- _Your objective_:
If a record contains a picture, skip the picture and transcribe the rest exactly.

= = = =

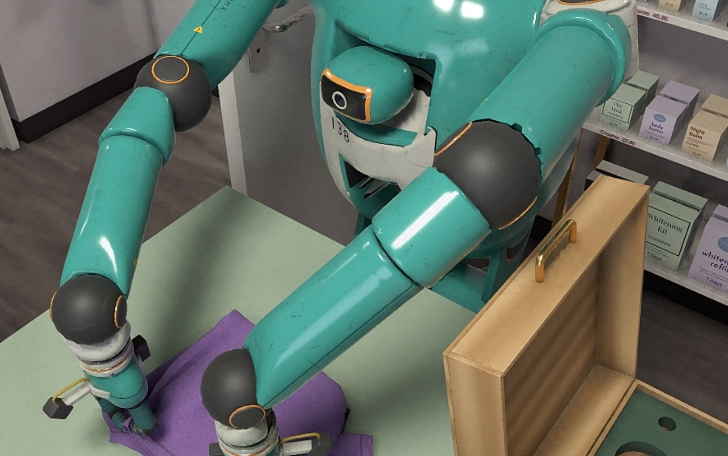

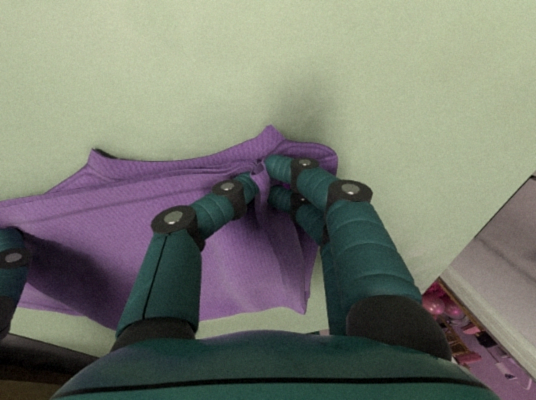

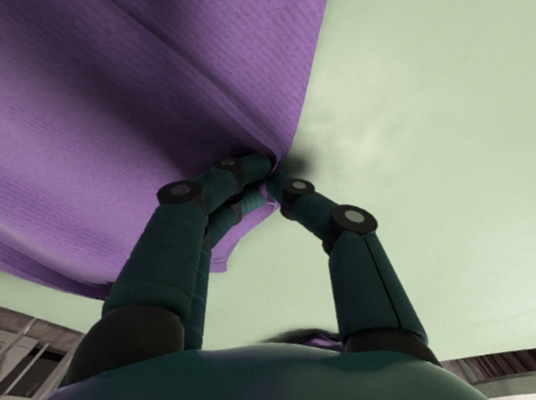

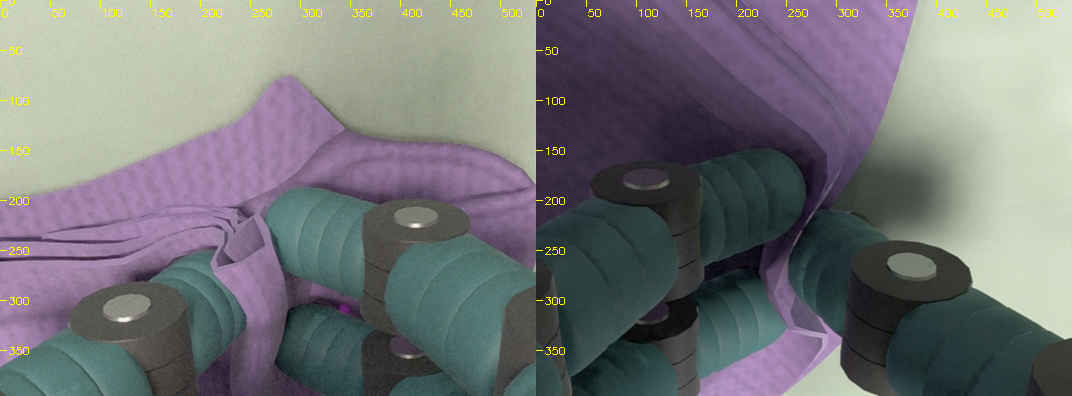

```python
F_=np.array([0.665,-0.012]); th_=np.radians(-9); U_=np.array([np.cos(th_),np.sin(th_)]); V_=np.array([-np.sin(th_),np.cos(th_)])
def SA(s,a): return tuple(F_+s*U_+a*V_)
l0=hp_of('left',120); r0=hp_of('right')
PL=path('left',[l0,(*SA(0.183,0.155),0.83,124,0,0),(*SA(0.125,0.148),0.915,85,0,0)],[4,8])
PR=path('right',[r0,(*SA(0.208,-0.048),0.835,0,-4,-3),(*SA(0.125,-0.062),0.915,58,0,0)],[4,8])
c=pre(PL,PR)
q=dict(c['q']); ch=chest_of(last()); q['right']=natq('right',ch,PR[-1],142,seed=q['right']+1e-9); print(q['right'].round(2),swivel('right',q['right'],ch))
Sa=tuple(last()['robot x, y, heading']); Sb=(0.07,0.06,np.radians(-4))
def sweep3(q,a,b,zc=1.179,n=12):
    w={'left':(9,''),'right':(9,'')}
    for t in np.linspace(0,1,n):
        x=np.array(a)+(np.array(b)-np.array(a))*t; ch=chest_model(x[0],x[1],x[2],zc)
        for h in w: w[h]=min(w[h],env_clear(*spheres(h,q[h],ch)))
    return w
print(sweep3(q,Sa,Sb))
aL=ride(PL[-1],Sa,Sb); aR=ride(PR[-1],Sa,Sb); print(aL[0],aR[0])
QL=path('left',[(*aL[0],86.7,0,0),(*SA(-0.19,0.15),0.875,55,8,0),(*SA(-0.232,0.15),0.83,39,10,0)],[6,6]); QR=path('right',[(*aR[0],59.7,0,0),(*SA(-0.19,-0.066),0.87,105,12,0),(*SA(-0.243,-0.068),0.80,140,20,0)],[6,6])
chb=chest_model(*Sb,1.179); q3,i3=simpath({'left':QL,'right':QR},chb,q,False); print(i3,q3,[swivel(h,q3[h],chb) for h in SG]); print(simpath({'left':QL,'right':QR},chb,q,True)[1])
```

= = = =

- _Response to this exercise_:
```python
F_=np.array([0.665,-0.012]); th_=np.radians(-9); U_=np.array([np.cos(th_),np.sin(th_)]); V_=np.array([-np.sin(th_),np.cos(th_)])
def SA(s,a): return tuple(F_+s*U_+a*V_)
l0=hp_of('left',120); r0=hp_of('right')
PL=path('left',[l0,(*SA(0.183,0.155),0.83,124,0,0),(*SA(0.125,0.148),0.915,85,0,0)],[4,8])
PR=path('right',[r0,(*SA(0.208,-0.048),0.835,0,-4,-3),(*SA(0.125,-0.062),0.915,58,0,0)],[4,8])
c=pre(PL,PR)
q=dict(c['q']); ch=chest_of(last()); q['right']=natq('right',ch,PR[-1],142,seed=q['right']+1e-9); print(q['right'].round(2),swivel('right',q['right'],ch))
Sa=tuple(last()['robot x, y, heading']); Sb=(0.07,0.06,np.radians(-4))
def sweep3(q,a,b,zc=1.179,n=12):
    w={'left':(9,''),'right':(9,'')}
    for t in np.linspace(0,1,n):
        x=np.array(a)+(np.array(b)-np.array(a))*t; ch=chest_model(x[0],x[1],x[2],zc)
        for h in w: w[h]=min(w[h],env_clear(*spheres(h,q[h],ch)))
    return w
print(sweep3(q,Sa,Sb))
aL=ride(PL[-1],Sa,Sb); aR=ride(PR[-1],Sa,Sb); print(aL[0],aR[0])
QL=path('left',[(*aL[0],86.7,0,0),(*SA(-0.19,0.15),0.875,55,8,0),(*SA(-0.232,0.15),0.83,39,10,0)],[6,6]); QR=path('right',[(*aR[0],59.7,0,0),(*SA(-0.19,-0.066),0.87,105,12,0),(*SA(-0.243,-0.068),0.80,140,20,0)],[6,6])
chb=chest_model(*Sb,1.179); q3,i3=simpath({'left':QL,'right':QR},chb,q,False); print(i3,q3,[swivel(h,q3[h],chb) for h in SG]); print(simpath({'left':QL,'right':QR},chb,q,True)[1])
```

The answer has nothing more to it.